Yes, “Socialism or Extinction” Is Exactly the Choice We Face

Extinction Rebellion leaders have dismissed the idea that protests for climate action have anything to do with “socialist ideology.” But refusing to take political positions — and to relate green politics to the interests of the social majority — will reduce environmentalism to an ineffective moral protest.

Extinction Rebellion Hold Heads In The Sand Protest At Nairn

Members of Extinction Rebellion groups hold a demonstration on Central Beach in Nairn, Scotland, July 2020. (Jeff J Mitchell / Getty Images)


This week, another round of high-profile Extinction Rebellion (XR) protests began in Britain. In London, climate activists intend on a ten-day occupation of Parliament Square, as politicians return to vote on the Climate and Ecological Emergency Bill (CEE).

The CEE bill will be moved by Caroline Lucas MP, the Green Party’s sole representative in the House of Commons. It cites two objectives: to “ensure that the UK plays its role in limiting global temperature to 1.5 degrees centigrade” and to “actively conserve the natural world.” The key difference between this bill and other climate emergency motions is that it proposes a Citizens’ Assembly, a consultative group of individuals selected from the general population, with the intention of being representative of the wider citizenry.

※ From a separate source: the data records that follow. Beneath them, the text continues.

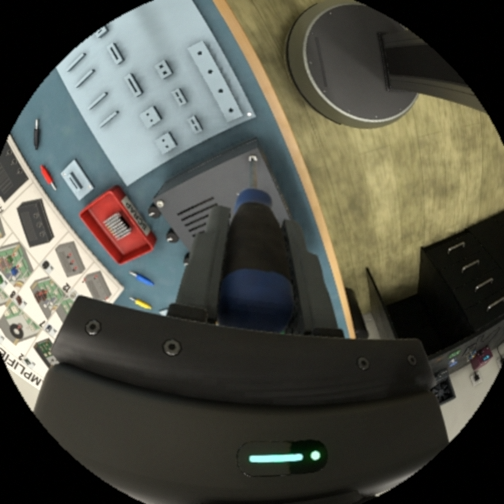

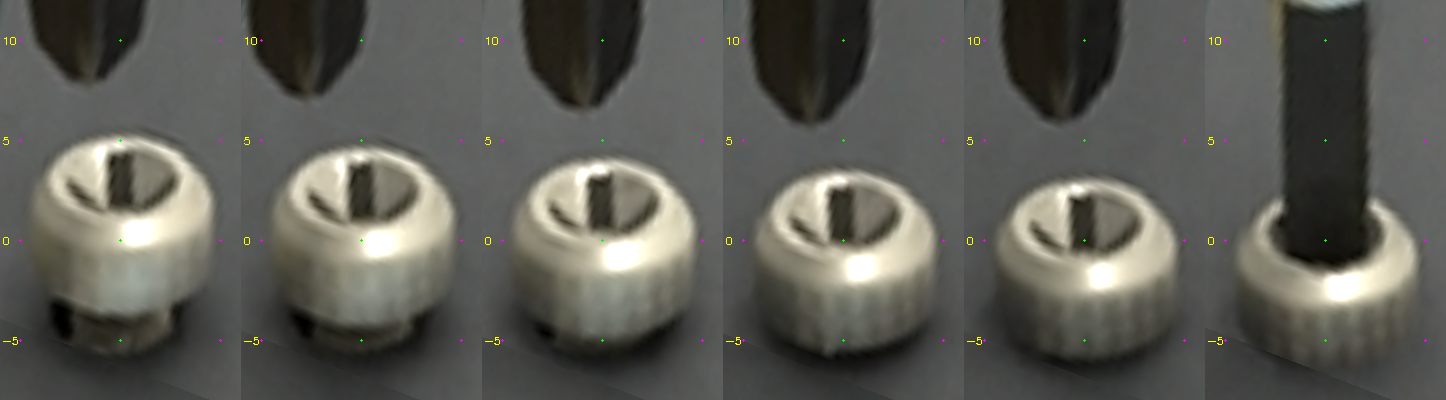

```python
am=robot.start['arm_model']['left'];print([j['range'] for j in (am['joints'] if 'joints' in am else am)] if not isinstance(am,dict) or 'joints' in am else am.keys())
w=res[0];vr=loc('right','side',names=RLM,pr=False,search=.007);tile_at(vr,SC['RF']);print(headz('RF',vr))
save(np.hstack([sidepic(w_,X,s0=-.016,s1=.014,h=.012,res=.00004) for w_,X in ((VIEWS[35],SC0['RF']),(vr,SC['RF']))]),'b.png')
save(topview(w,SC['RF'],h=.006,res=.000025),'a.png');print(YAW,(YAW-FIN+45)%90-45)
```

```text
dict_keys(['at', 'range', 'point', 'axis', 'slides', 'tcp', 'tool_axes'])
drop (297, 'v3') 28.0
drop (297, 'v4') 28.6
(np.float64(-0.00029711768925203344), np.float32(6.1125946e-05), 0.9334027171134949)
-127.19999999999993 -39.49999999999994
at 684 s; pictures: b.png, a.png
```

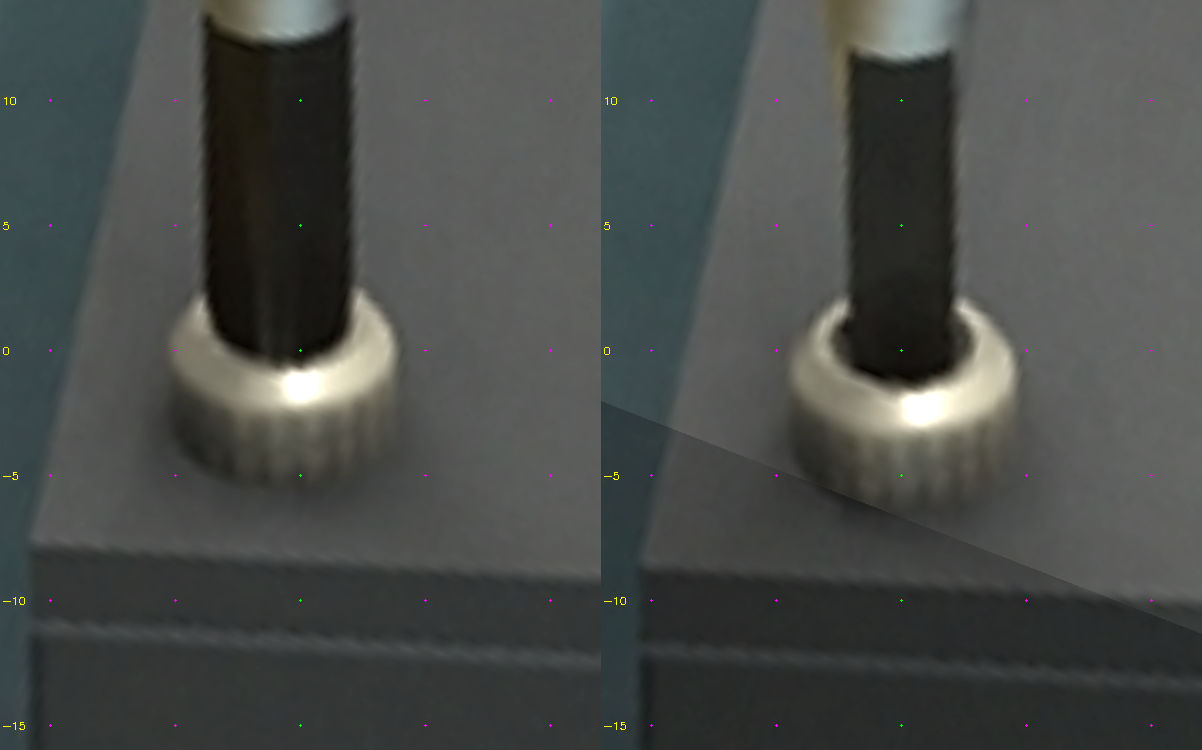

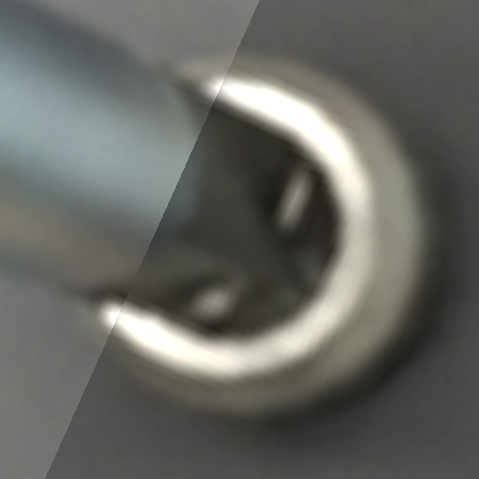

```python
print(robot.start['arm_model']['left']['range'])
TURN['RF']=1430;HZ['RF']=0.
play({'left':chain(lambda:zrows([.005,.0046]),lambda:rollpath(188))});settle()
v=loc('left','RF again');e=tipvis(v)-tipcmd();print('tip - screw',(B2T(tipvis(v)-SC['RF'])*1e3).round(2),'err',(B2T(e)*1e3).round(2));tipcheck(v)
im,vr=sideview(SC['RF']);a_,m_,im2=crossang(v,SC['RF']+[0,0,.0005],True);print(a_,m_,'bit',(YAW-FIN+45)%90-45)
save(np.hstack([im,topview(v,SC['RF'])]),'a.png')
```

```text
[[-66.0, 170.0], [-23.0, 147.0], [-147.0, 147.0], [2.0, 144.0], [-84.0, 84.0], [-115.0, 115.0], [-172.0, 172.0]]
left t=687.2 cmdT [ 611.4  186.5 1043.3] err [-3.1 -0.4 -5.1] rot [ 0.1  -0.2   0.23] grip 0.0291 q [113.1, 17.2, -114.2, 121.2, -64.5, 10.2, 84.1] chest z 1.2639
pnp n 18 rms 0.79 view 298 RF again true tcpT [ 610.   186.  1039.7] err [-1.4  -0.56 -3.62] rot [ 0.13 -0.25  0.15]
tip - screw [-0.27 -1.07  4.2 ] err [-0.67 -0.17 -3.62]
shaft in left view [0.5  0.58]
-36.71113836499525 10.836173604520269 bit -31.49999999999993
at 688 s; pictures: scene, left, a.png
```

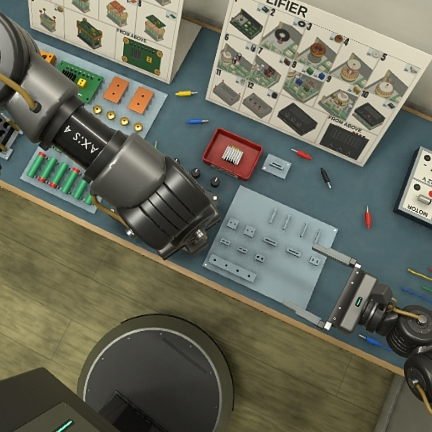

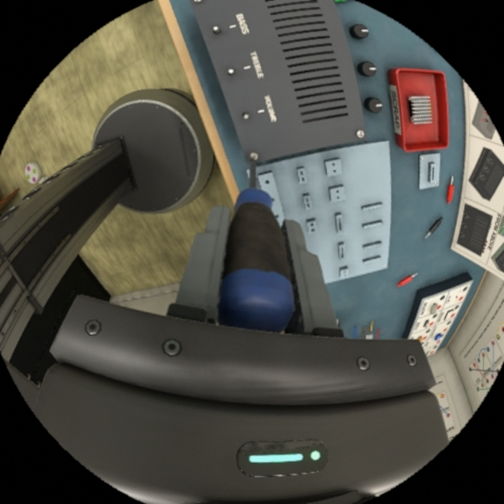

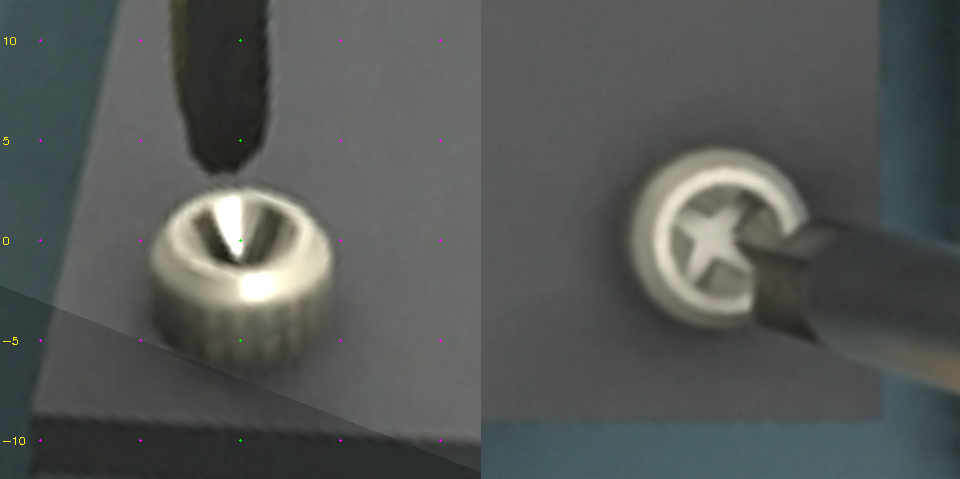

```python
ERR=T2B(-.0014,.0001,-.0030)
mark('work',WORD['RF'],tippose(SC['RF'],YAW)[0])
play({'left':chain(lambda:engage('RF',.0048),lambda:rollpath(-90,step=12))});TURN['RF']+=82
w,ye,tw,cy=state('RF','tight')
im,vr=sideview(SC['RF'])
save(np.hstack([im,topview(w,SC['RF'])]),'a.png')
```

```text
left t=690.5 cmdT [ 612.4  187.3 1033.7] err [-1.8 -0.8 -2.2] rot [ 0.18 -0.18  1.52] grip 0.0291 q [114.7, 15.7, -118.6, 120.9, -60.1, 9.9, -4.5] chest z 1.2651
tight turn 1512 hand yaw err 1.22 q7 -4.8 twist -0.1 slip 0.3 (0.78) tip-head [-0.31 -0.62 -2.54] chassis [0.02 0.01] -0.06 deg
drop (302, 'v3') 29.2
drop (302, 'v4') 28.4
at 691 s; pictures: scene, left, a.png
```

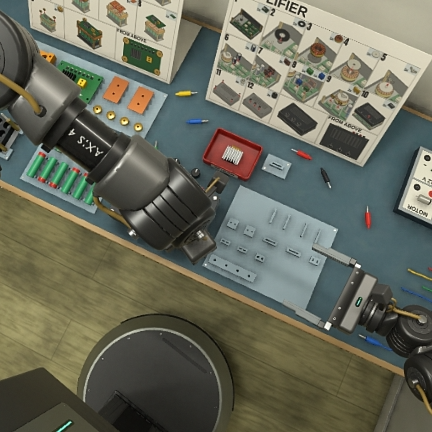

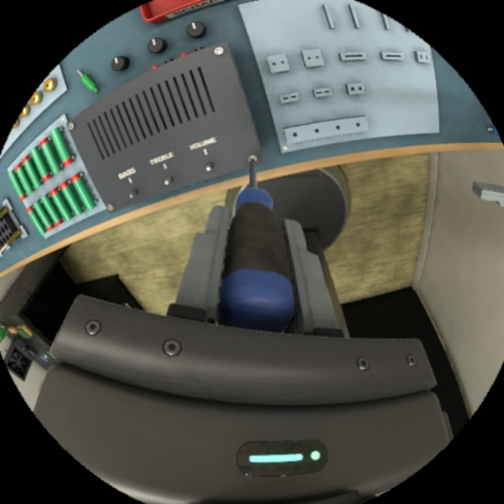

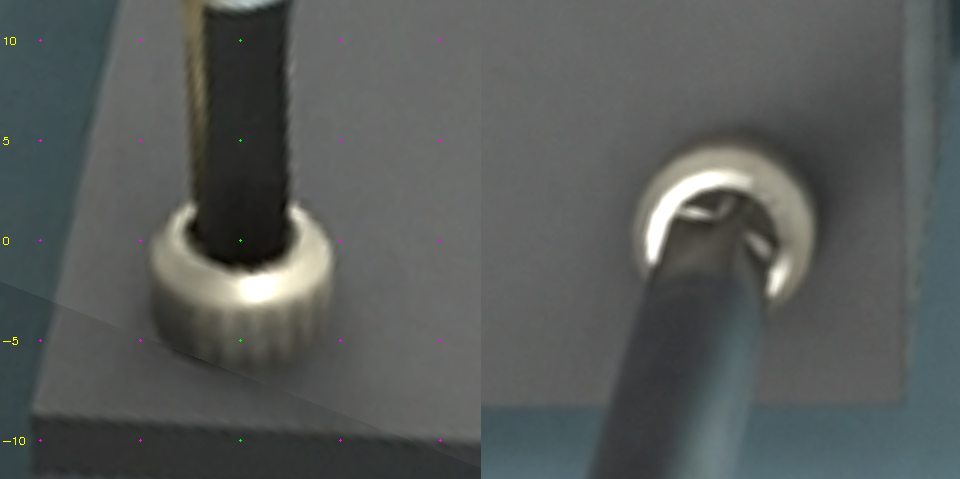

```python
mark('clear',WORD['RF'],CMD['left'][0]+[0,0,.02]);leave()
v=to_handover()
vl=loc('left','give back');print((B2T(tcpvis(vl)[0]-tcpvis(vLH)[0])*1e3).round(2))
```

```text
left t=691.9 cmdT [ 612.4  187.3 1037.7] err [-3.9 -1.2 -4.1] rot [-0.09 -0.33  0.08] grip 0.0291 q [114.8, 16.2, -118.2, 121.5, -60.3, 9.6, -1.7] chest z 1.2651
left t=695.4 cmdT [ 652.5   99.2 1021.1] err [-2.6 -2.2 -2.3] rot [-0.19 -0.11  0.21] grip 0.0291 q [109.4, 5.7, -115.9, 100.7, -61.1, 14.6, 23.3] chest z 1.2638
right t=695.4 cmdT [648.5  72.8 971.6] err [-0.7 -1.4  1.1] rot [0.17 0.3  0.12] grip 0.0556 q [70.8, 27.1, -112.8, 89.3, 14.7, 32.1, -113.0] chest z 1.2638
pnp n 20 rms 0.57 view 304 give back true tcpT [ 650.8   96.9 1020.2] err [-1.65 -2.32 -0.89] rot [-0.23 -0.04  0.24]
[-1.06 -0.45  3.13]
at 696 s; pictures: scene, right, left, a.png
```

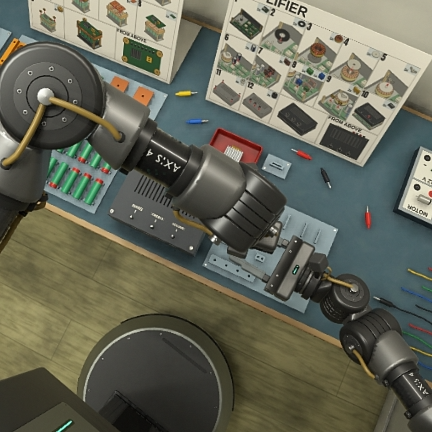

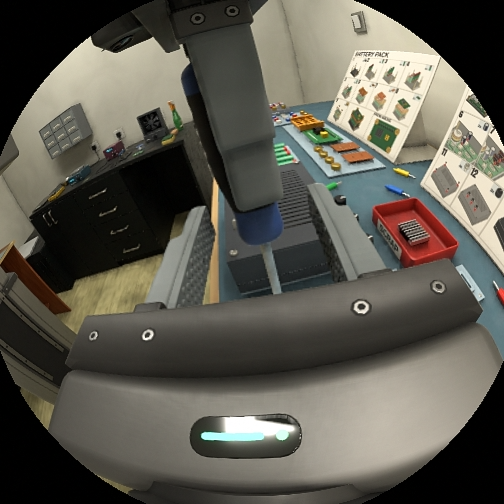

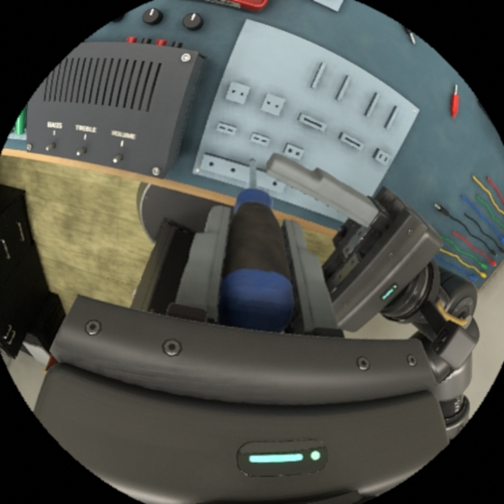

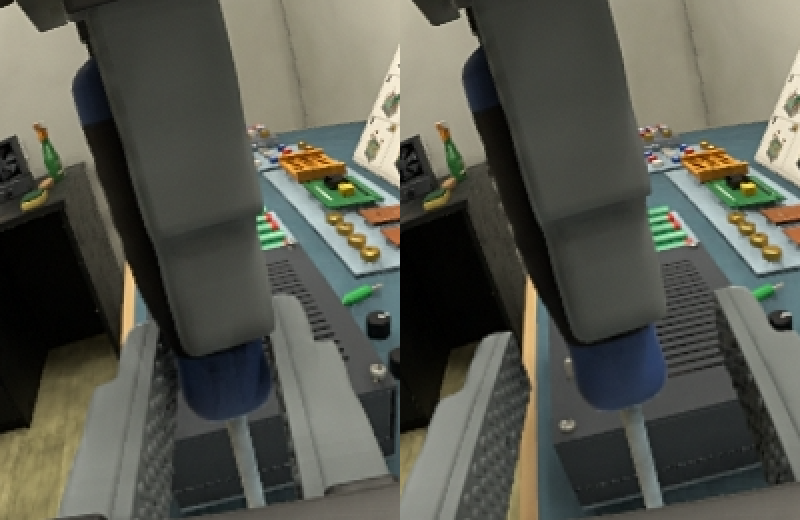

The bill warns of a “yellow vest effect,” alluding to a similar initiative in France. There, however, President Emmanuel Macron has accepted just 3 out of the 149 recommendations from a citizens’ commission following the gilets jaunes protests. Although such deliberative democracy has been praised in Ireland, for example — paving the way for its reproductive rights referendum — it contains an assumption that solutions could be found inside the context of our current neoliberal capitalism, so long as the discussion was participatory enough.